DATELINE: LONDON, ENGLAND
An unidentified fellow, trying to save money by not paying his subway fare, attempted to jump the barrier at the Covent Garden Tube station.
His plan went horribly wrong when he somehow got his penis caught in the metal gate mid-leap.
Police officers and transportation workers were finally able to free his winkie, but not before he was filmed by bystanders.
Whatever money he was trying to save probably wasn't worth it.
DATELINE: MURMANSK, RUSSIA
A Russian man, who was "bored," stole a combat vehicle from a military tank-driving school and went for a ride.
During his outing he smashed a car, then lost control of the armored vehicle and crashed through the front of a grocery store. At that point he got out of the car, pilfered a bottle of wine, and ran away.
Police arrested him shortly afterwards, still carrying the bottle of wine.
DATELINE: TOTNES, ENGLAND
Local butcher Chris McCabe was trapped inside his store's walk-in freezer when wind blew the door shut behind him. Fortunately, the freezer had an emergency release safety button. Unfortunately, it had frozen solid and couldn't be moved.
Attempts to kick the button loose were unsuccessful.
Keeping a cool head, Mr. McCabe grabbed a frozen, 3 lbs. black pudding and used it to repeatedly smash the button until it loosened enough to allow him to open the door.
He told reporters that “black pudding saved my life, without a doubt.”
15 comments:
Doesn't he know that you're only supposed to avoid Oyster Cards in months that don't end in "r?"

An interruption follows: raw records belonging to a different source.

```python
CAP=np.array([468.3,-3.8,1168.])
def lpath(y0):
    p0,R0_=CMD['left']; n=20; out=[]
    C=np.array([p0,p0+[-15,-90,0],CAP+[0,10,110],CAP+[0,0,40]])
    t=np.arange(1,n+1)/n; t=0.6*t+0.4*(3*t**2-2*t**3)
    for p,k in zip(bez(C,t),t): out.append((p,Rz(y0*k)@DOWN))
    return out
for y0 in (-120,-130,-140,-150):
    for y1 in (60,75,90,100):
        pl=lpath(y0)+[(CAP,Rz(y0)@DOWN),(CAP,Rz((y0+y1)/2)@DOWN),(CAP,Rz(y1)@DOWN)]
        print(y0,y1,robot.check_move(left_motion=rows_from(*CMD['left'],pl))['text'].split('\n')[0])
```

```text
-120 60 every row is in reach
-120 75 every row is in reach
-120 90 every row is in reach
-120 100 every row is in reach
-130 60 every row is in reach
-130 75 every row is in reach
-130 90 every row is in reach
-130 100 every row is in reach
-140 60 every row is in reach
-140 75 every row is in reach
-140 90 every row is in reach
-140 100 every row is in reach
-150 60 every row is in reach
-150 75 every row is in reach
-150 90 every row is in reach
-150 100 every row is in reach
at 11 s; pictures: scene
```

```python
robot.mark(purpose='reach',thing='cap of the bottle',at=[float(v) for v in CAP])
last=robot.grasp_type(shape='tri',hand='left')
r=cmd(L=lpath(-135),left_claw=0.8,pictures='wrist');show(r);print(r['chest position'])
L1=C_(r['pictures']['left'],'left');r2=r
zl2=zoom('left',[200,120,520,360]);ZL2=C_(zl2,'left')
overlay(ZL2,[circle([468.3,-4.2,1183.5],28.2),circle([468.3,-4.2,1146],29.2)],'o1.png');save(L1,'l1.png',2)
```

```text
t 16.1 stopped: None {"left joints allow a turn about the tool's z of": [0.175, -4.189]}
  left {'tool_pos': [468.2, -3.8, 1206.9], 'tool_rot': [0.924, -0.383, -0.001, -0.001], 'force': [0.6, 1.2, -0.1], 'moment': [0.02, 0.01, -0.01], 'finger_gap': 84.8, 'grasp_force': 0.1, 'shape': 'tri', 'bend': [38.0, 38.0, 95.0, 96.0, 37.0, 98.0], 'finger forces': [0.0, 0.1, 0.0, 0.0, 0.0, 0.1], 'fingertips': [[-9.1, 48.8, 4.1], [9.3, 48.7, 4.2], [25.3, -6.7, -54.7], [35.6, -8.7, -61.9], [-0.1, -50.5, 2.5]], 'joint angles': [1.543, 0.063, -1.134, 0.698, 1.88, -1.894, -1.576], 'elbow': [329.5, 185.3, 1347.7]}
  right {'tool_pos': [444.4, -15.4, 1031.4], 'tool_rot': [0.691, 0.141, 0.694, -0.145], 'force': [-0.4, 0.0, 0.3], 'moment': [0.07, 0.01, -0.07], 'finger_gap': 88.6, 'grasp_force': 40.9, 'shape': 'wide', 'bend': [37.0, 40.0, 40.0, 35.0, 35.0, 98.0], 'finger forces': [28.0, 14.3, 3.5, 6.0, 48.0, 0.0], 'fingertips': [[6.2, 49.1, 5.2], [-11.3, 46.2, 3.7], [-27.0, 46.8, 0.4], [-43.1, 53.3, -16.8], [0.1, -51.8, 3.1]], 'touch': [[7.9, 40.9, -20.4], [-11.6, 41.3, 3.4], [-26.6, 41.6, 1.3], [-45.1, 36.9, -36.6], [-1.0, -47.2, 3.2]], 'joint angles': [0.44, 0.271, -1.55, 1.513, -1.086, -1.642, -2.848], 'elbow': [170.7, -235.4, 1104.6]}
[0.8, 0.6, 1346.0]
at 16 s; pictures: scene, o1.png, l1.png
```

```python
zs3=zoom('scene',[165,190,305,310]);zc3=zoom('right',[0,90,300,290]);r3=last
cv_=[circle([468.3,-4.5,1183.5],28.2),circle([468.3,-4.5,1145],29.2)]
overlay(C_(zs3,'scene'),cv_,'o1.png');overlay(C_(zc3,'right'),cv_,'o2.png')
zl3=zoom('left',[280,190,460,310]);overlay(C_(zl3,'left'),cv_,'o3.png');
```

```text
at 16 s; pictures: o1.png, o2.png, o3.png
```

It's nice to see that, even with all the revivals of old chestnuts, adaptations of movies that weren't that great to begin with, and soulless jukebox musicals, there's still some theater worth watching in the West End.
It's viral marketing for "The Mousetrap."
And that's why it's so important to study the ancient Lancastrian martial art of Ecky Thump.
Do continue Anon, you are on a roll a Murmansk Roll
"Slotted dick," aka "how your banger gets mashed."
I believe that's what's referred to as a "sticky wicket."
Blue Peter.
Hmm. I guess when I think of Murmansk, I will have think of wine, not that potato mash, and really mashed in Covent Garden, doesn't always refer to distilled spirits, as well as a little black pudding and mash will take on an altogether new meaning when used to break a frozen lock.
I'm trying hard to imagine, without, you know, actually _imagining_, how the turnstile jumper got himself into that predicament. Is this one of the very few times where it really does make sense to ask what he was wearing?
New slogan for subway. "If you don't pay your fare, we've got you by the balls."
Pelvic Underground.
As usual, too busy weeping with laughter (especially over the Covent Garden turnstile story) to comment coherently for the most part. I'm with Theresa B, however: Exactly what was this guy wearing (or not wearing) when he attempted this feat?
Maybe Chris McCabe got his black pudding from trying to jump the gate in the London Underground.
And that's how Bishopsgate got its name.